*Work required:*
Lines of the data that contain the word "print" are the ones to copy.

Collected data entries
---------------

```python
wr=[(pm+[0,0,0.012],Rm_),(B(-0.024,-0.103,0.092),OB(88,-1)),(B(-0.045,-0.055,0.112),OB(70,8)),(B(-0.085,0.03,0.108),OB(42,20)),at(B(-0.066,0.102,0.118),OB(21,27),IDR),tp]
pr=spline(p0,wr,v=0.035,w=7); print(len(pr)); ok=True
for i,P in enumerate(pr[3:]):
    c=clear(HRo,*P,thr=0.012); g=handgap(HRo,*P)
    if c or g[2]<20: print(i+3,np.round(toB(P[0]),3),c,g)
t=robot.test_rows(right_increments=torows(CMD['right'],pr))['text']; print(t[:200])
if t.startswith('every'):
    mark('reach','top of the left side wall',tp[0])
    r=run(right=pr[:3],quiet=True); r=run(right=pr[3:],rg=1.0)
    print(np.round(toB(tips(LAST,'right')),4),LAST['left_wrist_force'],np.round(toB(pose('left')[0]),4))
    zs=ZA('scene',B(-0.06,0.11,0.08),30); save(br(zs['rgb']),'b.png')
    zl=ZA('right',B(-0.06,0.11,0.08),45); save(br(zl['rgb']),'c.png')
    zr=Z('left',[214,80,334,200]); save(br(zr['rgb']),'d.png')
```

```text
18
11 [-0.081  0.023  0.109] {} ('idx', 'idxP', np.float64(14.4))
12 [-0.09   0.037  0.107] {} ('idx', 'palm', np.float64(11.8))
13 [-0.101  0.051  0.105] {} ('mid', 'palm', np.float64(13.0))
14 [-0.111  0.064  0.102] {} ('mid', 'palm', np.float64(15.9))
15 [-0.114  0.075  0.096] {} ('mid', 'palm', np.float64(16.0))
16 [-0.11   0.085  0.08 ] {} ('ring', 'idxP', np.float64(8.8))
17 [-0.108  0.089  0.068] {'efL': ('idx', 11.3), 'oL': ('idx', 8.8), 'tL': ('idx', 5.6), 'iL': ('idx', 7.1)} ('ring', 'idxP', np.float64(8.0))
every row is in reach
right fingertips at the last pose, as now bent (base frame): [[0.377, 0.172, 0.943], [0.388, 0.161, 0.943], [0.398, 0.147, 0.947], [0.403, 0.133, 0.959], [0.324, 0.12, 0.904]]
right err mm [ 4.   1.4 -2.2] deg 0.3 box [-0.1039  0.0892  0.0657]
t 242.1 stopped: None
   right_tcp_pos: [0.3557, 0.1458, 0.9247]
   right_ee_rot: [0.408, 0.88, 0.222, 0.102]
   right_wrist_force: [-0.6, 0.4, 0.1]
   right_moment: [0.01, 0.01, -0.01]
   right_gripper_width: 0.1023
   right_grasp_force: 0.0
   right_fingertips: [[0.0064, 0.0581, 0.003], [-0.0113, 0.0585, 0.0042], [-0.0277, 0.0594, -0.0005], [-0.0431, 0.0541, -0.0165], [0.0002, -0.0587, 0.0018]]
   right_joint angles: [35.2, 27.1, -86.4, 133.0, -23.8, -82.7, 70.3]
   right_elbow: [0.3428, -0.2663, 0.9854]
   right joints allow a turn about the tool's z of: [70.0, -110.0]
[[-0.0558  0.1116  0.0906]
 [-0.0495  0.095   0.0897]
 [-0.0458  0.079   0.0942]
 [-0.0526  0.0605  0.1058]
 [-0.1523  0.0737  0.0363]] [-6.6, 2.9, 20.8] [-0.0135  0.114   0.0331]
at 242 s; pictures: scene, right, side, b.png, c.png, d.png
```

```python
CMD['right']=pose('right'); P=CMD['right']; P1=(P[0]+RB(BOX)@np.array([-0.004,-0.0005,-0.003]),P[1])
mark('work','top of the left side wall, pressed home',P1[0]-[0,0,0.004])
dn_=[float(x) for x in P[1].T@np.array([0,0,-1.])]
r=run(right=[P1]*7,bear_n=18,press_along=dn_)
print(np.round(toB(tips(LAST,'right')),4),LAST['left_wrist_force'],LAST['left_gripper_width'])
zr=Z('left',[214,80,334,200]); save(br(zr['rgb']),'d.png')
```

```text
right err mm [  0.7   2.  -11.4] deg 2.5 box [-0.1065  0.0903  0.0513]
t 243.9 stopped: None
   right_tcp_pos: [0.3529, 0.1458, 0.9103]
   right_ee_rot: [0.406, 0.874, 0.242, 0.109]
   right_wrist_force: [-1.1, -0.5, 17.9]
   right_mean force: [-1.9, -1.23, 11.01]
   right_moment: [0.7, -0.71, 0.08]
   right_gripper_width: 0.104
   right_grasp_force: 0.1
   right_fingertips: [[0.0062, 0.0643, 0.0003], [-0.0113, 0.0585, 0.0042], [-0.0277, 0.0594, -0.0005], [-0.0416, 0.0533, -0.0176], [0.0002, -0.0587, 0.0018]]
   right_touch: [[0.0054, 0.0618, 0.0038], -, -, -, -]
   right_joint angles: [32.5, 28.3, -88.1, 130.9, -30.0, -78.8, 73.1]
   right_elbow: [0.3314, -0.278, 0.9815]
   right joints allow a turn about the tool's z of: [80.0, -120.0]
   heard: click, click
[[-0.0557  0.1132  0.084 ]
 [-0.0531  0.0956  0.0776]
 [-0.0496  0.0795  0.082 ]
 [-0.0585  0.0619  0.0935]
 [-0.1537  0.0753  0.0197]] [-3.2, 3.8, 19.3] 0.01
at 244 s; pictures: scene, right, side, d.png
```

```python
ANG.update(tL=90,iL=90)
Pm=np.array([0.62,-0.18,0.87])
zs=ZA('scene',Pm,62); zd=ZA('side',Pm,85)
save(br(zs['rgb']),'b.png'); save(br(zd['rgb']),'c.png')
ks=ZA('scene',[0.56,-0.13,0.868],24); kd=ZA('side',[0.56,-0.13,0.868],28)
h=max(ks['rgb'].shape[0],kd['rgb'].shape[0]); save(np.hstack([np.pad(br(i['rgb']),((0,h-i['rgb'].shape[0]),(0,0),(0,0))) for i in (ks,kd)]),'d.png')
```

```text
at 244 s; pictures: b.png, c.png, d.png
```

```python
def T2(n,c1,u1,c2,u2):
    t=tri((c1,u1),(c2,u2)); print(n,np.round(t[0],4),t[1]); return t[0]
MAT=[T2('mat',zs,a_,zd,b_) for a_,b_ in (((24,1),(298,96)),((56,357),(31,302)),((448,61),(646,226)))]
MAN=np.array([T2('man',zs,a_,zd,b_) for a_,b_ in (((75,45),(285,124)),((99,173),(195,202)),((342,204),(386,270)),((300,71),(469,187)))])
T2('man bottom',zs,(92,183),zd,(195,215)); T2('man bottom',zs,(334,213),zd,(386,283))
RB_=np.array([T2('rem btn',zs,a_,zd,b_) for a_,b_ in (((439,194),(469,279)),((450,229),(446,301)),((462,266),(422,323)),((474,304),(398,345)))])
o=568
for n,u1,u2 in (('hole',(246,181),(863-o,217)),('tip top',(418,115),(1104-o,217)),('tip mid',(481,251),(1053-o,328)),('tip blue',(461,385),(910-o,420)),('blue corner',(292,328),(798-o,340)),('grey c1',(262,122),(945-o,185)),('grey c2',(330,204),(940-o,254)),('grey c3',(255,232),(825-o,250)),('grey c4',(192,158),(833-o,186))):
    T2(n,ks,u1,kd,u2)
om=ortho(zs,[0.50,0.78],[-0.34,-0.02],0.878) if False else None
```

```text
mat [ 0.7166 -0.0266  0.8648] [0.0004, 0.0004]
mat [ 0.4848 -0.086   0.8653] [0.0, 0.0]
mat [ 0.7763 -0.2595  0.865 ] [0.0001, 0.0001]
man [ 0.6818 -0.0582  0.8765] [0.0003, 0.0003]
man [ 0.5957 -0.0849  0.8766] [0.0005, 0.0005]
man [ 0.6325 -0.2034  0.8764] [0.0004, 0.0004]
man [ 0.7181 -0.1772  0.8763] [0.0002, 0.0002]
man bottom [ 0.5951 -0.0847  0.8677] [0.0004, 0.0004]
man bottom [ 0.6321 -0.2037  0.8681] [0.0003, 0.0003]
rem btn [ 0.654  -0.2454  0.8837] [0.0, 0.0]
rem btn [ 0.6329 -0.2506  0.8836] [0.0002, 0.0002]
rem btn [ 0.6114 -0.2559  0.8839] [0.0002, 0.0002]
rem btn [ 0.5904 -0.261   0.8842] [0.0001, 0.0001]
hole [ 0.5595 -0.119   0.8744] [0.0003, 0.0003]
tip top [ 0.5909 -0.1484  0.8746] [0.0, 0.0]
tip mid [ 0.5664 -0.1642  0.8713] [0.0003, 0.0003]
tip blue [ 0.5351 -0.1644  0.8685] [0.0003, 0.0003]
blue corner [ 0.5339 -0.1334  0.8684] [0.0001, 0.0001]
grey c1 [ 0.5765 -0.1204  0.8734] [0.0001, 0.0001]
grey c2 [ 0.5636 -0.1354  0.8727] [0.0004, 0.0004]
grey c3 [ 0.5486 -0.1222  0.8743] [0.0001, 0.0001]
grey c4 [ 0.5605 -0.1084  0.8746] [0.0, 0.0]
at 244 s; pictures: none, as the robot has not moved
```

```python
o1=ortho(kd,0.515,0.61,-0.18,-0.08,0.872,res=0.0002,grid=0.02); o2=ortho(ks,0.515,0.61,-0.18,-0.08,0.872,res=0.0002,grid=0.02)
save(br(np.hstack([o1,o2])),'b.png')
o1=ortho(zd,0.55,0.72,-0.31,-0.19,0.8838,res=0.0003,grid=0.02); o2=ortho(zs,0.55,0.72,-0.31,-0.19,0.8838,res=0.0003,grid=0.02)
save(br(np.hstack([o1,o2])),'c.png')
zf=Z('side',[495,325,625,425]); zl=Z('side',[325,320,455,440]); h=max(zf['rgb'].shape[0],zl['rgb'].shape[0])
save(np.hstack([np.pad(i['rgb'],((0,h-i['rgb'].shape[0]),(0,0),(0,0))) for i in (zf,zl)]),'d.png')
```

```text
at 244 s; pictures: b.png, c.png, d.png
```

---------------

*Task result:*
pr=spline(p0,wr,v=0.035,w=7); print(len(pr)); ok=True
    if c or g[2]<20: print(i+3,np.round(toB(P[0]),3),c,g)
t=robot.test_rows(right_increments=torows(CMD['right'],pr))['text']; print(t[:200])
    print(np.round(toB(tips(LAST,'right')),4),LAST['left_wrist_force'],np.round(toB(pose('left')[0]),4))
print(np.round(toB(tips(LAST,'right')),4),LAST['left_wrist_force'],LAST['left_gripper_width'])
    t=tri((c1,u1),(c2,u2)); print(n,np.round(t[0],4),t[1]); return t[0]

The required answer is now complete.